A leading consumer goods company in the personal care and hygiene industry was in the midst of a complex global divestiture: the spin-off of its international business into a new joint venture, “Newco”.
This required transferring thousands of employees, assets, and operations across EMEA, APAC, and LATAM into a newly formed entity while maintaining compliance, continuity, and regulatory readiness.
As part of this process, the company needed to ensure that employee records at dozens of international mills were complete, accurate, and legally sound before transfer.
Many of these records dated back decades, spanned multiple jurisdictions, and existed in a mix of electronic systems and physical paper archives stored on-site at mills.
The work needed to be completed quickly, under regulatory scrutiny, and with little room for error, because missing or incomplete documentation could delay the spin-off or introduce compliance risk.
The company faced several compounding challenges at once. Internal teams did not have the capacity, global reach, or execution model to manage this centrally without risking delays, compliance gaps, or employee disruption.
The project covered 29 locations across 14 countries, with sites spread across Europe, APAC, and LATAM, and limited central visibility into what records existed or where they were stored.
Many employee files were paper-based and archived in boxes inside mills. Local teams often did not know where files were located or whether they were complete, meaning validation required an on-site presence rather than remote review.
Resources needed familiarity with HR documentation and compliance standards, while also being comfortable working in industrial environments, handling physical archives, moving boxes, navigating storage areas, and working independently on-site.
The project was originally scoped for five weeks, with countries and locations added late, sometimes without warning. Geopolitical instability, including active conflict in certain regions, required rapid replanning and safety decisions.
Contractors were being contacted across borders by U.S.-based teams. In several regions, additional reassurance was needed so the outreach didn’t appear suspicious, while language differences required translated communications and tailored talk tracks.
The company engaged Guidant Global to deliver the project as a centrally governed, globally executed HR validation effort. Guidant Global’s approach combined on-the-ground execution with centralized control.
HR document validation was completed across 29 locations in 14 countries. The project remained ahead of the original five-week timeline and was delivered at approximately half the expected cost. No major compliance failures or transfer delays were reported, while late-added countries and unplanned obstacles were absorbed without derailing the timeline.

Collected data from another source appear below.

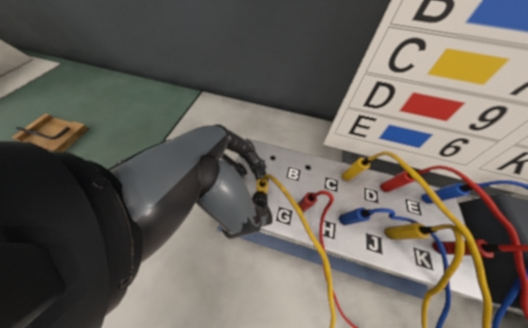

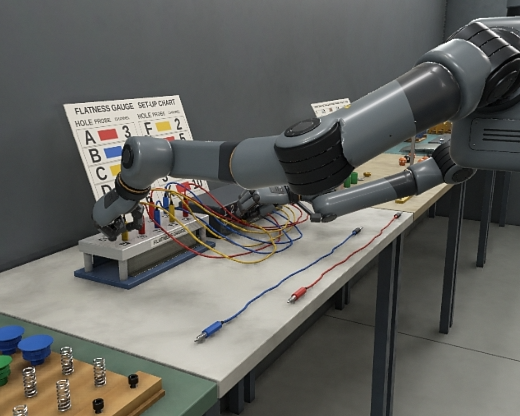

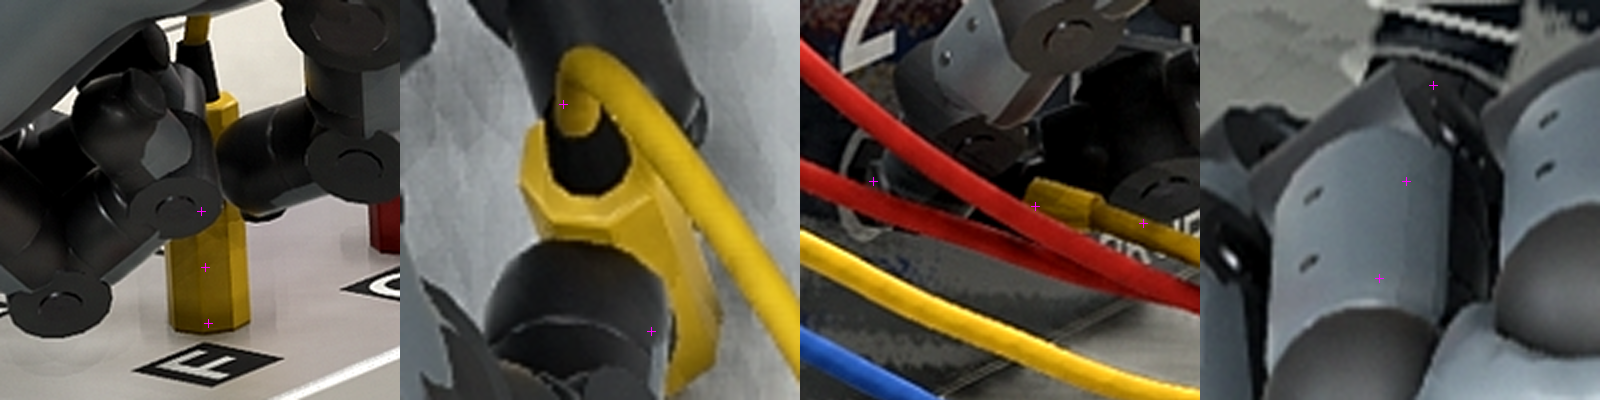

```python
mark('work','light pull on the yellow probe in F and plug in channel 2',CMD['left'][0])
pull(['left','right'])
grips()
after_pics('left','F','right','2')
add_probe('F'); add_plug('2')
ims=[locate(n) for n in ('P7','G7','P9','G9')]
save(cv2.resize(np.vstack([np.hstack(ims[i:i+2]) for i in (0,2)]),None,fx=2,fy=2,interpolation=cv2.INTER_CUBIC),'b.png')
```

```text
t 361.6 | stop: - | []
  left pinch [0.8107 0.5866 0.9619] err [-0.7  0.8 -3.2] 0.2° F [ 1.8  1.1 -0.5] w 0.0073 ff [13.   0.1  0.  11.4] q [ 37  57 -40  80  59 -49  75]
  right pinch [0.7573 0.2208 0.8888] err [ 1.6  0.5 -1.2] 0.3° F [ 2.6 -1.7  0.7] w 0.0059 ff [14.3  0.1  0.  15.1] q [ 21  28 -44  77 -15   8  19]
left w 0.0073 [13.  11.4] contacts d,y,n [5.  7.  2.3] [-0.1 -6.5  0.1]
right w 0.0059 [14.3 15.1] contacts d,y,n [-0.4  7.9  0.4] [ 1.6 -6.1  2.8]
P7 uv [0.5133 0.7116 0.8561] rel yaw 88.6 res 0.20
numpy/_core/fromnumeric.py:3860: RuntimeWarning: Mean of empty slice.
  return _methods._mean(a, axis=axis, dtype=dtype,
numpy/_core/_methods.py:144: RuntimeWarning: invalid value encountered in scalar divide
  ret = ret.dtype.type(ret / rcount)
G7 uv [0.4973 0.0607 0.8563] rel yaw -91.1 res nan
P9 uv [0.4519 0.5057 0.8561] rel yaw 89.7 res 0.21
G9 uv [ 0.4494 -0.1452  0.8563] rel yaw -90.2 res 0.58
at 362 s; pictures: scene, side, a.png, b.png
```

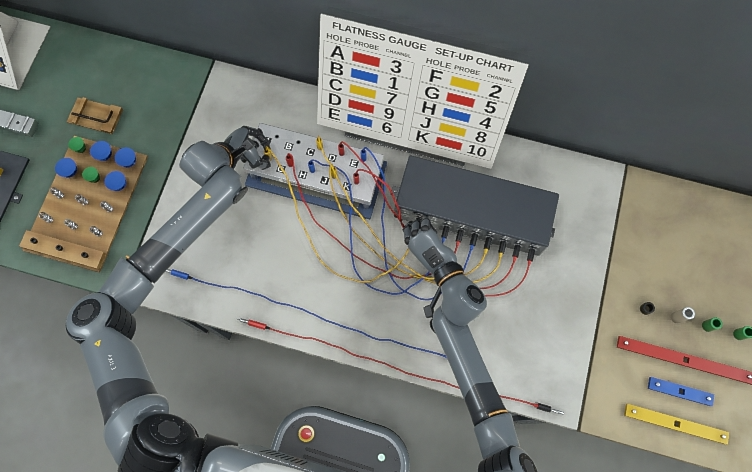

HR document validation was completed across 29 locations in 14 countries, supporting compliance and transfer readiness across EMEA, APAC and LATAM.
The project remained ahead of the original five-week timeline and was delivered at approximately half the expected cost, finishing one month early and 31% under budget.
No major compliance failures or transfer delays were reported, and late-added countries and unplanned obstacles were absorbed without derailing the timeline.
Beyond the immediate outcomes, the project demonstrated Guidant Global’s ability to execute high-risk, non-standard global work, not just staff roles, during one of the most scrutinized phases of the company’s transformation.